When Rick Wakeman was in town we asked him what it was like to be the musical arranger of a major motion picture and how he came to appear in the same.
CREEM: Did you understand what Russell wanted from you when he asked you to score the film? Wakeman: Sure. Liszt was a bit of a rock and roller at heart, but he was a bit of a puritan on his sounds. I just had to upd.ate the guy’s music to fit his image. CREEM: Were you happy with the way the music worked in the film? Wakeman: I think that Lisztomania was a good way to bring the music of Liszt and Wagner to the attention of a lot of people that would probably never hear it otherwise. This version of Liszt might turn a whole lot of pedple onto the whole scene. I think I did a good job on the film and I am pleased with the results, but it wasn’t actually the kind of music I would have wanted to do if it weren’t for Lisztomania. When you’re doing music for a film, you’re doing a job, you’re doing what you think is right for the film.

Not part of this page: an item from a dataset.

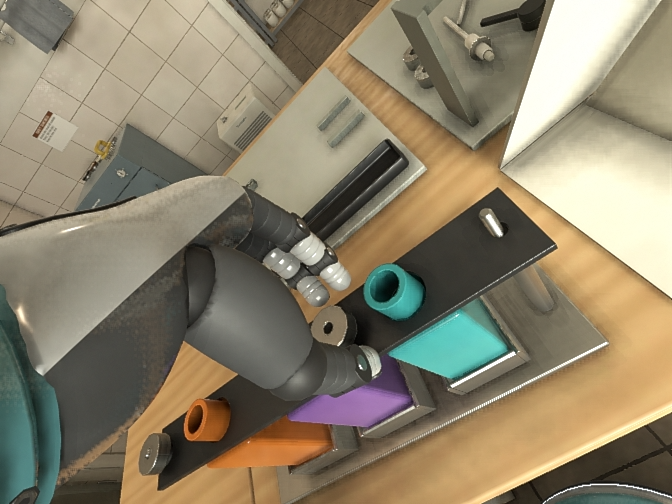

CREEM: Was there anything that you were dissatisfied with?
Wakeman: Well, when the film was cut, it was edited without regard to the music that resulted in some uneven and awkward transitions, creating some extra work for me, because I had to go back and smooth over the rough edges.
CREEM: What about the soundtrack album?
Wakeman: I think the music on the album stinks! The mix is diabolical. The problem was there were too many chiefs and not enough Indians. Too many people that wanted a bite out of the cherry. There was myself, Roger Daltrey, my management, Roger’s management, Paul Nicholas, Linda Lewis, the film company, Warner Brothers, EMI records. Just endless people involved. And you know what they say: “One man’s poison is another man’s meat.” If you’re not given 100% control in something, then it has to get to be a shambles. When I say 100% I don’t mean I don’t want anyone else around me, but somebody has got to bear the crunch in the long run. Whatever the critics say about the film’s music I’ll take the responsibility for, but I’ll have nothing to do with the responsibility for that soundtrack album. CREEM: Do you think the public will regard Lisztomania as a Wakeman album?

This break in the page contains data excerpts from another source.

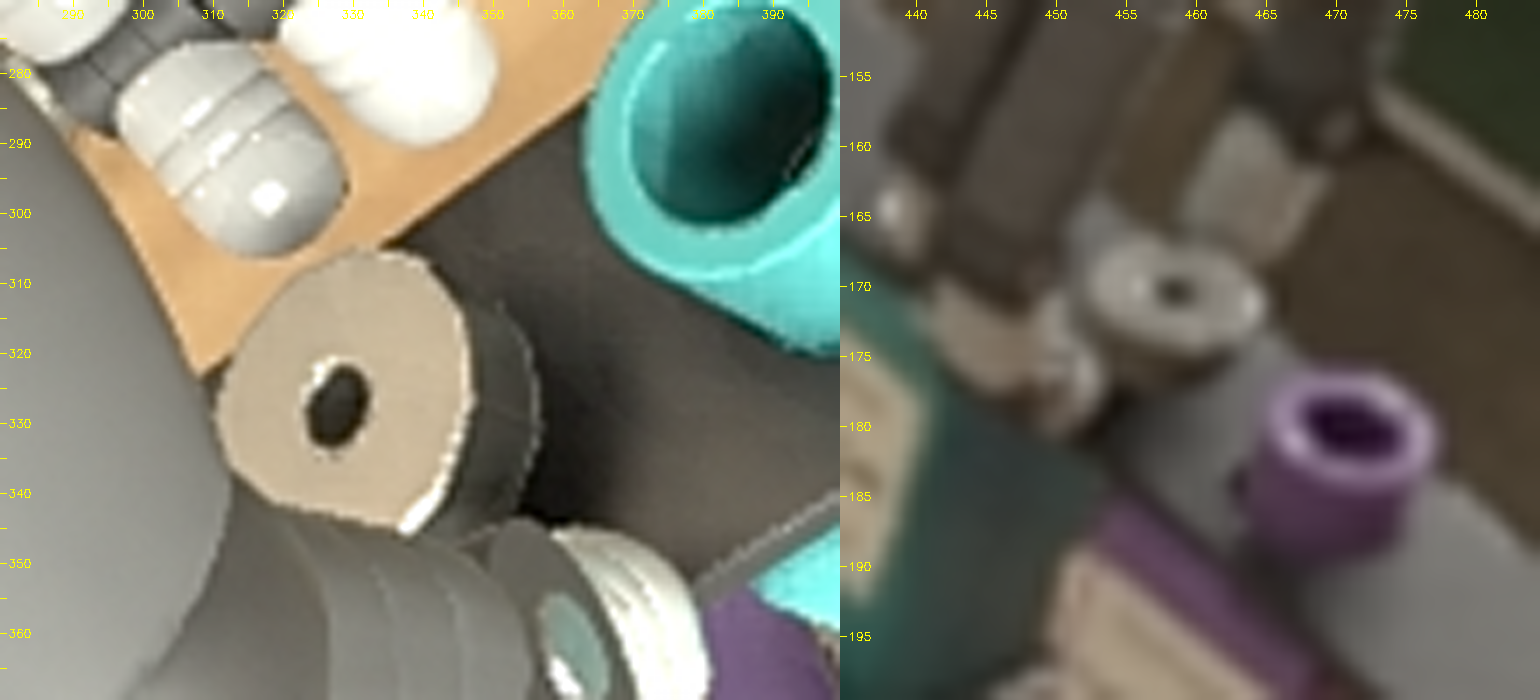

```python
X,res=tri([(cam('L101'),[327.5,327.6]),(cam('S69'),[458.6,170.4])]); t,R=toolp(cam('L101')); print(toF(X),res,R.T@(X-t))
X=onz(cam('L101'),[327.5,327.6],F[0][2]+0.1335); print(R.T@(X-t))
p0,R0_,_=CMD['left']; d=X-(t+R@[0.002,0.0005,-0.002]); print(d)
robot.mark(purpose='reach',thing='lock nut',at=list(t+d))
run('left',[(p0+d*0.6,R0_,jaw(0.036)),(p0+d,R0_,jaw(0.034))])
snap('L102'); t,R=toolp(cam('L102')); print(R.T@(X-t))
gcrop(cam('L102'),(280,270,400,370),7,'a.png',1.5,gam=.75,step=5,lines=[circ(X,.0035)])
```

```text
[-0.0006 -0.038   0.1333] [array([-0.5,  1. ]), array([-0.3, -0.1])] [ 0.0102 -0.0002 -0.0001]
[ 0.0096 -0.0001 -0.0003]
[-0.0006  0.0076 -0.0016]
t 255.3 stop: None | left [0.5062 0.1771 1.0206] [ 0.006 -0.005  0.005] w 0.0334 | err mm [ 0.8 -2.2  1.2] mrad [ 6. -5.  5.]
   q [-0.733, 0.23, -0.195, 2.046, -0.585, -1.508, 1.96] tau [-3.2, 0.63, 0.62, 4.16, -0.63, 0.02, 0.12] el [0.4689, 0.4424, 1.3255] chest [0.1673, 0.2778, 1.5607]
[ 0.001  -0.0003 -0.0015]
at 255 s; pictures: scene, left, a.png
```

Wakeman: I sincerely hope not. Originally I had my boat race [Limey for face] on it and all that crap, but I asked them to take it off.

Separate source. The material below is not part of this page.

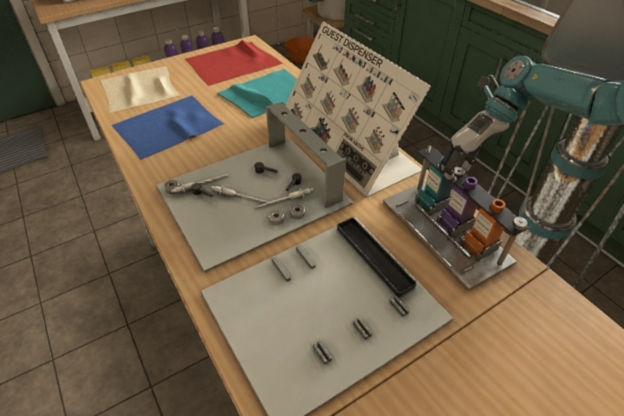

CREEM: Forgetting about the music for a while, how’d you get a part in the picture? Was it an accident? Wakeman: You know I really don’t know. In fact the first I knew of it was this memo. It read: CHANGE FOR NEXT WEEK. WAGNER CREATING GOD OF THOR. There were some brackets and my name was inside of them! I thought at first it meant a retouch on the music so I went to see Ken about it. I walked into his office and he says: “Ever been in a film before?”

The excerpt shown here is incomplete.